You were replying to my message that mentioned Sakharov. In that message, I was dealing with the naive materialism of another poster.
I thought he was pretty naive too.

I have already explained why this argument is irrelevant. We might as well discuss creativity in sexual perversions, if any creativity is fine by you.
You need to express yourself more clearly, then. When you ask 'How was creativity disallowed in the USSR?' (not 'economic creativity'), you leave yourself open to attack from all quarters.

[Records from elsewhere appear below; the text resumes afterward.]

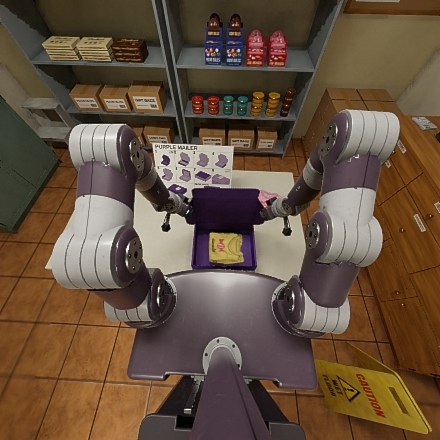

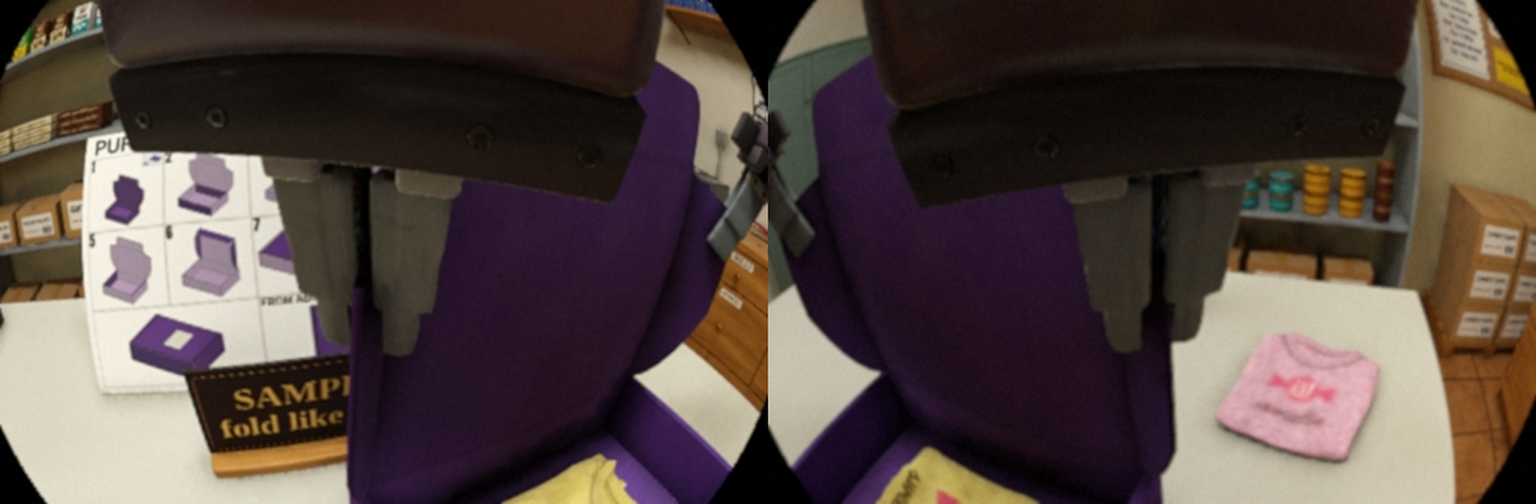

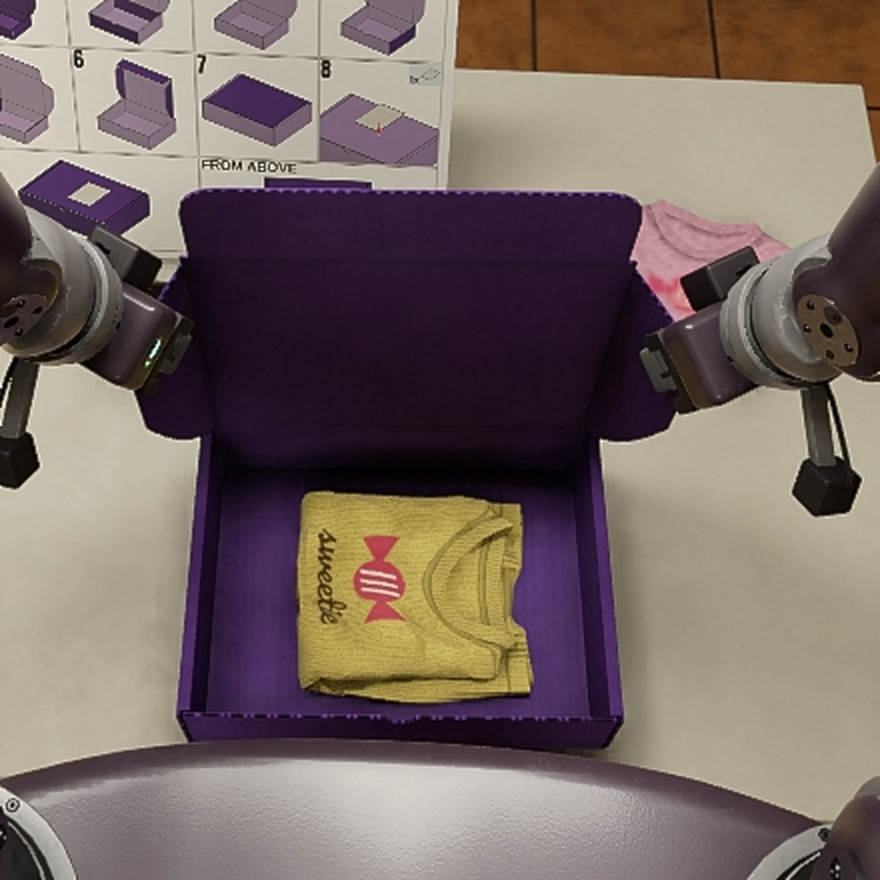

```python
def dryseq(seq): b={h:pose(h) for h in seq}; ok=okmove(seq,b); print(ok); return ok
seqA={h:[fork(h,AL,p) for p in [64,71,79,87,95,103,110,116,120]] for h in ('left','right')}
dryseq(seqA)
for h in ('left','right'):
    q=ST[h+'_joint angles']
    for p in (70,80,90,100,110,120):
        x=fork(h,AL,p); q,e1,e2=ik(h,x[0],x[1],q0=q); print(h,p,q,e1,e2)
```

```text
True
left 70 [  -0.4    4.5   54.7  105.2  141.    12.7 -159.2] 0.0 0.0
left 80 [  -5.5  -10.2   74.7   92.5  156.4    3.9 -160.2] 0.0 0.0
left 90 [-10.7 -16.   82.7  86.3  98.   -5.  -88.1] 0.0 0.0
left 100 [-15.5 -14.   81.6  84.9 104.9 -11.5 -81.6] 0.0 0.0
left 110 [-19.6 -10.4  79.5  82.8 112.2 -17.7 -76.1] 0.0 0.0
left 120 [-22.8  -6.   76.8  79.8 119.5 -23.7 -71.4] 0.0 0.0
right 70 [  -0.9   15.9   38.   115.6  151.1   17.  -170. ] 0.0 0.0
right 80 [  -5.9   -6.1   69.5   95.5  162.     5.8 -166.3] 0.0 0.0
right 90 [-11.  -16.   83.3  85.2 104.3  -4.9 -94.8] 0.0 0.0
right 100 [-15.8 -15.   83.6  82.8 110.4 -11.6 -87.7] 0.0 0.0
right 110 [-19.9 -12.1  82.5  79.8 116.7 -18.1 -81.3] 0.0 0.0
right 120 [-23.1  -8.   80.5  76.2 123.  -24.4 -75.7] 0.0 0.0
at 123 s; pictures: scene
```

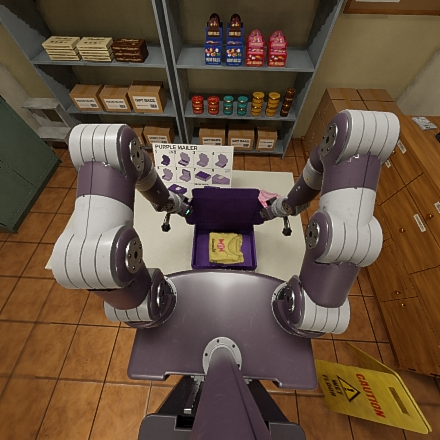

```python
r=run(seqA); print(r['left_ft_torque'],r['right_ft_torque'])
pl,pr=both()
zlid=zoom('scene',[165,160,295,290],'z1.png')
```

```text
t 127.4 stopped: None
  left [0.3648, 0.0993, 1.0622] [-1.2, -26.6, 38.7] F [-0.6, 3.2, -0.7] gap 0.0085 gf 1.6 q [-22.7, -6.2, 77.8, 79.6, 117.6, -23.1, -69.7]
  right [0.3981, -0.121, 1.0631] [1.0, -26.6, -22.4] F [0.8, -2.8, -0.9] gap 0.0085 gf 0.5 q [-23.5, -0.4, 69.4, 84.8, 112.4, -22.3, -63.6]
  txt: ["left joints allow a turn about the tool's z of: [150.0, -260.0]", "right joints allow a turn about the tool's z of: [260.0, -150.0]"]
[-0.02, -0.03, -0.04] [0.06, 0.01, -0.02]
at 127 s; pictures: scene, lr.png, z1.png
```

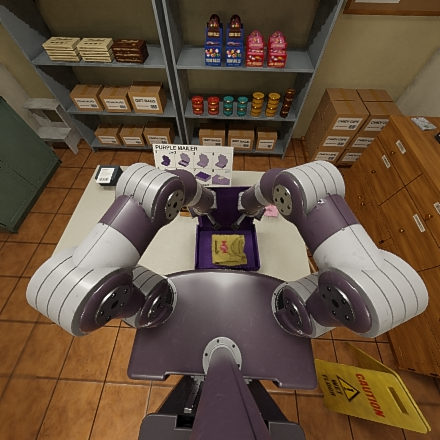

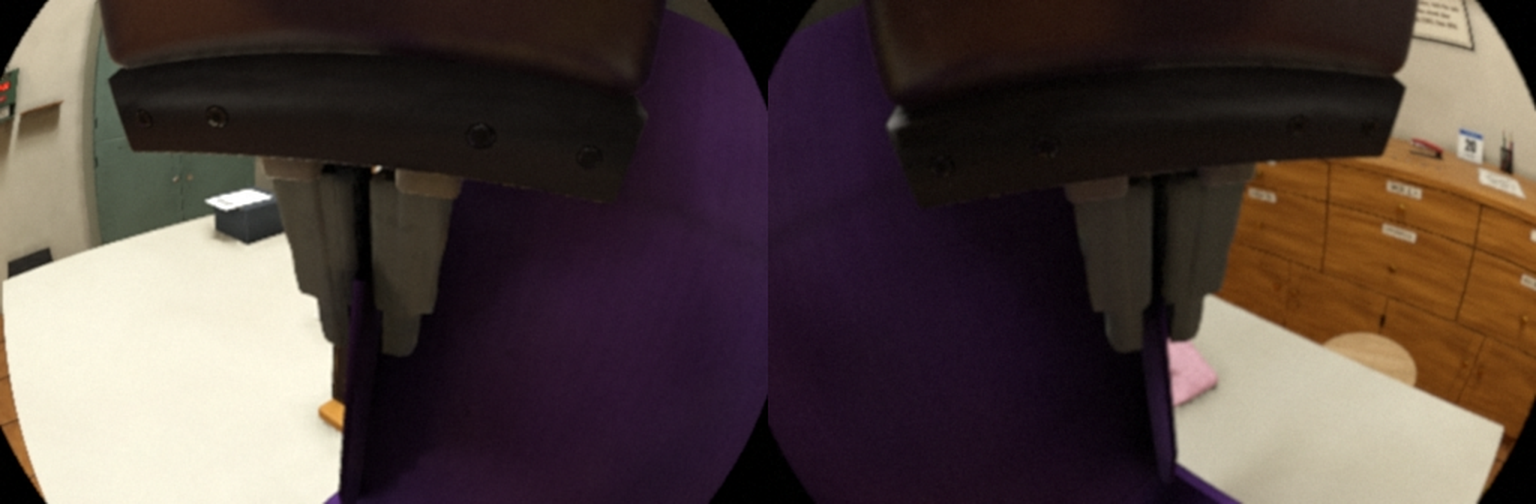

Nope. The premiere was on 16-Feb-1936.
I never said they were kept off the stage altogether during the 30s. Moliere was refused a performance licence in March 1930, and although it did appear in February 1936, it was cancelled on 9 March of the same year. After six years, it lasted three weeks. As with much Soviet censorship in the 1930s, Bulgakov's persecution was largely determined by Stalin's whims. Like a cat with a mouse, really.

Have you actually read them? I have, and they don't impress me all that much. "Adam and Eve" is particularly bad.
Oh, I see, you don't like them. Well, I take it all back. They were rightly suppressed.

What sort of argument is that?

So they were published in the end.
After some thirty years of refusal. That sort of lag hardly makes for a vibrant literary scene, does it?

What about creativity in child pornography? It was the law, get over it.
What is this fixation on sexual deviancy? And what was so odious about Bulgakov's work to make the comparison worthwhile?

She should have chosen better time for that. As if there had not been anything more important for the USSR in 1939-1941, when WWII was raging.
Stalin was particularly busy in that period, what with signing pacts with Fascists and having his fingers in his ears the rest of the time.

Anyway, that's a cheap shot and beside the point. From Tsvetaeva to Berdyaev and the Nabokovs, great people left (or were forced out) in droves. Russia under both Ulyanov and Dzhugashvili was, regardless of its more serious atrocities, a climate deeply hostile to creativity.

Explain what?
The 'ideology' of human rights, perhaps?